Quantas manhãs sem o desejo de ver a luz…
Actualmente apenas gosto da escuridão da noite. Até a força do vento desencadeia em mim, uma estranha ira, que me agarra à cama, sempre que possível, até ao período da tarde, quando a luz se começa a esquivar.


Nada é como antes e nem sempre as mudanças são salutares. Dentro de mim há a revolta face ao sistema educativo que nos obriga a passar de ano alunos que nada sabem (ou pior, nada fazem!), dar melhores notas que os colegas da mesma disciplina e do que no ano lectivo passado. A aberração obriga-nos a submetermo-nos, como escravos, aos pés de todo e qualquer Encarregado de Educação ou Presidente de uma escola, com ideias macabras. Agora, que é demasiado tarde, arrependo-me dos erros do passado. Aqueles que não podem ser remediados…
Ainda escuto muitas pessoas de Santa Comba Dão, perguntando aos meus pais: – “Mas o Vosso filho não seguiu medicina?”
Para esta área sei não ter vocação mas tantas outras desperdicei… Porque sonhei com o ensino, desde criança?

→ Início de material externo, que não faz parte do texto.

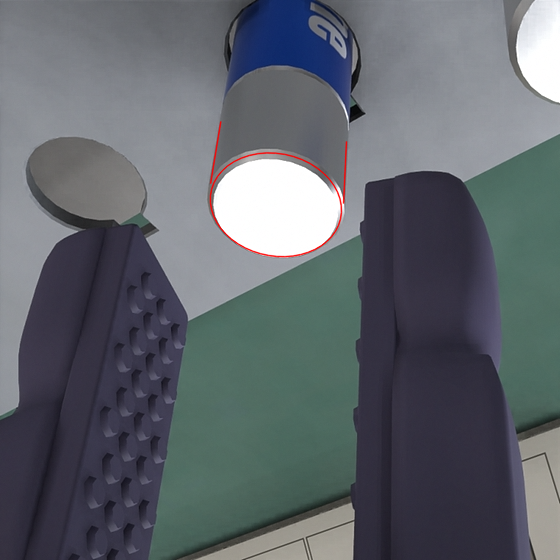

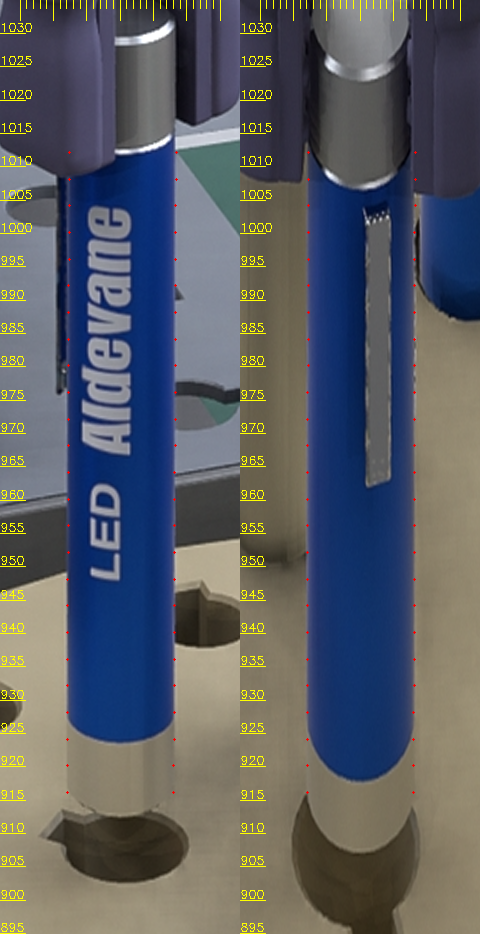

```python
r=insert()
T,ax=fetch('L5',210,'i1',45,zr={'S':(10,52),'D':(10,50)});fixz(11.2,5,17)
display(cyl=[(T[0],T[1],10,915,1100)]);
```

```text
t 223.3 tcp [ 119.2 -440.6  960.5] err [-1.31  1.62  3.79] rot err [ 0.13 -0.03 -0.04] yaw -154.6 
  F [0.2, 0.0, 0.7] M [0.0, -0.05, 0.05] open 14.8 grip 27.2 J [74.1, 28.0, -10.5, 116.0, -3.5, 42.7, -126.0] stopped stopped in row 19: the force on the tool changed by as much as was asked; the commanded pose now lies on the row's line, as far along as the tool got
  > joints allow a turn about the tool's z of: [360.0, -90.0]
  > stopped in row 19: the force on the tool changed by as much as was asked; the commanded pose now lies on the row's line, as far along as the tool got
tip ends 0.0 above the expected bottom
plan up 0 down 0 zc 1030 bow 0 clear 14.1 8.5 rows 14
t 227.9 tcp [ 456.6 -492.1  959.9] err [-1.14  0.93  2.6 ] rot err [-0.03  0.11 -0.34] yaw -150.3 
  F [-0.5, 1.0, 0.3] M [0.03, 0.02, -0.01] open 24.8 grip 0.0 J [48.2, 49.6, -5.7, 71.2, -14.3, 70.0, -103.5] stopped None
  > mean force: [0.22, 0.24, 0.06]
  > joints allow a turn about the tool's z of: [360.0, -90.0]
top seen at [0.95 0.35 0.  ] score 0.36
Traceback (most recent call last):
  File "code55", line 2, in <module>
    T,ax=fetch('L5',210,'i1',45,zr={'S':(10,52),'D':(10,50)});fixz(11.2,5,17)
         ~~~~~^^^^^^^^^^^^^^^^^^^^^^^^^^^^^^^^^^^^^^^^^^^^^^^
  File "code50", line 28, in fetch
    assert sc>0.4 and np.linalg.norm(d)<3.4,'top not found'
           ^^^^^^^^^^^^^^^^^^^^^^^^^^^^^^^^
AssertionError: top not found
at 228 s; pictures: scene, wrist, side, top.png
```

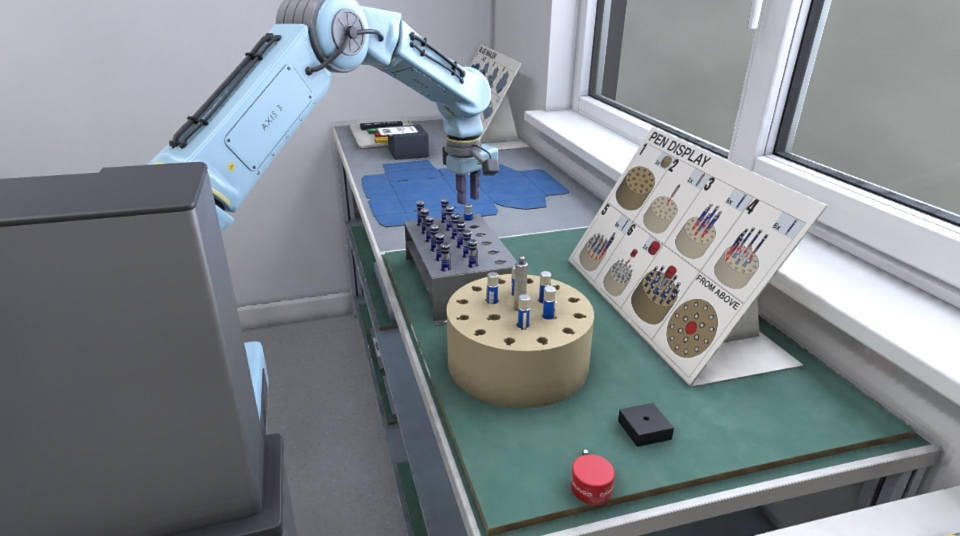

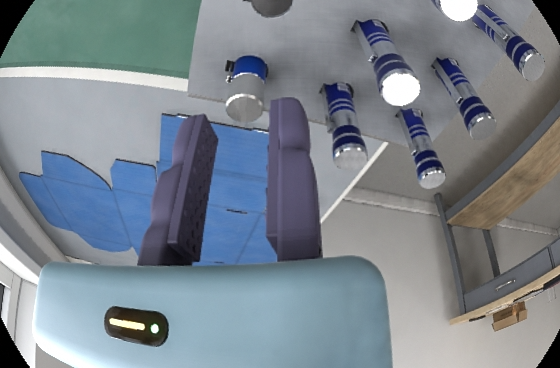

O curioso é que há, em mim, muitas palavras, na forma de revolta, que me acorrentam à cama, as quais não consigo exteriorizar e que tudo estou a remeter para a escola. Os amores, a falta de sentido, a falta de oportunidades, a falta de vivências, a falta…

Tudo o que aqui escrevo não deve, na verdade, ter sentido.
Na verdade, não tem. Já nem escrever sei ou lavar a minha alma, tamanho é o meu estado de poluição agreste.
Para além de sexo e cinismo, quais são as outras palavras de ordem, no actual mundo, que me ofusca a visão e concomitante percepção?

 

Seia, 25/11/07 (início de uma ventosa noite de Domingo)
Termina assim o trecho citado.